Де Мон, конечно, не мог знать, почему вдруг разрыдалась Ангелина, услышав эту историю; однако в нем сохранилось достаточно душевной деликатности, чтобы не мешать ей прильнуть лицом к серым, замшелым камням, из которых сложены были стены старинной церкви, и поливать их горючими слезами.

Облегчив тяжесть воспоминаний потоком слез, Ангелина, все еще всхлипывая, оглянулась. Глаза ее заплыли, и она не сразу увидела мужа, который сидел на самом краю холма, прямо на траве, держа несколько жареных каштанов, которых в Париже продавали на каждом шагу. Он их чистил, но не ел, а разламывал на маленькие кусочки и кормил воробьев, которые целыми стаями кружили вокруг, подбирали крошки с травы, а иные, мелко трепеща крылышками, вдруг бесстрашно садились на протянутую руку старого нотариуса, клевали с ладони, ходили по его рукаву и даже заглядывали в лицо, отважно поблескивая черными бусинками глаз.

Ангелина стояла, боясь дышать. Было что-то завораживающее в этом зрелище – в раскинувшемся вокруг холма Париже, над которым сгущался серо-голубой, туманный вечер… и сидевшем перед ней старом человеке, который ласково поглядывал на птиц своими мудрыми, усталыми глазами, и воздух вокруг него дрожал и пел от трепета птичьих крыл и разноголосого гомона.

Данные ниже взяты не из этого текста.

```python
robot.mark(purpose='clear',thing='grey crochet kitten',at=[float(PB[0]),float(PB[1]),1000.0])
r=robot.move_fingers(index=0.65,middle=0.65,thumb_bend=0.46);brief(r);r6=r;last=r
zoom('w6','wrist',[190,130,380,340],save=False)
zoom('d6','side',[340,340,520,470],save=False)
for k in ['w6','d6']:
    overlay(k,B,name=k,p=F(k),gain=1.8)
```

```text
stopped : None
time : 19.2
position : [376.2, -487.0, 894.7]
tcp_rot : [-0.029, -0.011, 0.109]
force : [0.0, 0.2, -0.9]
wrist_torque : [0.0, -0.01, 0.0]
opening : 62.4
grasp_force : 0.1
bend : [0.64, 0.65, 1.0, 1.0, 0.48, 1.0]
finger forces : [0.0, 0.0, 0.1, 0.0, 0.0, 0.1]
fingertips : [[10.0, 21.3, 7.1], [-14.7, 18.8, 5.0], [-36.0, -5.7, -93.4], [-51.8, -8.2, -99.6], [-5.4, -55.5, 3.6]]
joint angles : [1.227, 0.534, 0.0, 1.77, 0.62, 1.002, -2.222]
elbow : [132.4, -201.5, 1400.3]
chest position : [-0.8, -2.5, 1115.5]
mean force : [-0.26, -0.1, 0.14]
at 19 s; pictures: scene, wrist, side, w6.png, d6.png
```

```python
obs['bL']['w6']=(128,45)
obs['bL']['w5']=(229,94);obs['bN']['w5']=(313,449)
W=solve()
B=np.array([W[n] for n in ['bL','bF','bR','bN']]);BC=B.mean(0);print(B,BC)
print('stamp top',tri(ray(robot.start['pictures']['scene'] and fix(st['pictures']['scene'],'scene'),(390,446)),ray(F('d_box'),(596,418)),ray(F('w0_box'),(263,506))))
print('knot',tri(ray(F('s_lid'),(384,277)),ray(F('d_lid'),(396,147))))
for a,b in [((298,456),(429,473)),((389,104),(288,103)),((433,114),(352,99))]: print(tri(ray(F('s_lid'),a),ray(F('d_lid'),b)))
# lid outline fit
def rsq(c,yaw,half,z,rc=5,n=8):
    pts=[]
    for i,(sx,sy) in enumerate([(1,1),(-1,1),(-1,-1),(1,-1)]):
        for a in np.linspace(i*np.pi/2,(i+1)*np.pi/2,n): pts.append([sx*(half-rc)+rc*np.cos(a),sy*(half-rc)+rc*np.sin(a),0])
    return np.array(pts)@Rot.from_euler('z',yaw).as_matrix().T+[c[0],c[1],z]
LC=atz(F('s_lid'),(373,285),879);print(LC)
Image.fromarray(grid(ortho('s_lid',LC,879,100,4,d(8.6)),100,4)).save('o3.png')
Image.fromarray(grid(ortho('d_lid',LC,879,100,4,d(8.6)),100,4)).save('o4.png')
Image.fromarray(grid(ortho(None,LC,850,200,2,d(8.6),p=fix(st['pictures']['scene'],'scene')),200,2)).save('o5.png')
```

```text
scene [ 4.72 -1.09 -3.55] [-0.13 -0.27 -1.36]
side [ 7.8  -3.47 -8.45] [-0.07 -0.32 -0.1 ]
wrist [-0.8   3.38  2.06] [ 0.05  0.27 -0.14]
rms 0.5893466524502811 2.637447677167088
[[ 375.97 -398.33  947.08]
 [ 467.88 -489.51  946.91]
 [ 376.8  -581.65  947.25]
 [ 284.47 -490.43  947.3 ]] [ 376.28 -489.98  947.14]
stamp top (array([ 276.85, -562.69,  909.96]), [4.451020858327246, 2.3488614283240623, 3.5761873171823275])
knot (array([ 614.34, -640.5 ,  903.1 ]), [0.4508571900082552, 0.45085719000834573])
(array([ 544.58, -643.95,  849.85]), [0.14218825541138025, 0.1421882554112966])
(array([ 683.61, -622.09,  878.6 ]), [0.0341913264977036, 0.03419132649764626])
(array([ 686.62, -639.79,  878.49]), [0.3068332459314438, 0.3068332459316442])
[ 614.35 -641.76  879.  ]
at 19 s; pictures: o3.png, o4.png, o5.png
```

Ангелина тихонько подошла, и к горлу ее подкатил комок, когда глаза де Мона взглянули на нее с той же нежностью, с какой глядели на птиц. Она взяла один каштан с жаровни продавца-мальчишки, который смотрел на эти чудеса, разинув рот, раскрошила каштан на ладони и застыла, вытянув руку. Она долго стояла так, но ни одна птица даже не посмотрела в ее сторону, хотя на ее ладони лежали те же крошки, что и у де Мона, над которыми они дрались, отвоевывая друг у друга право поесть из его рук.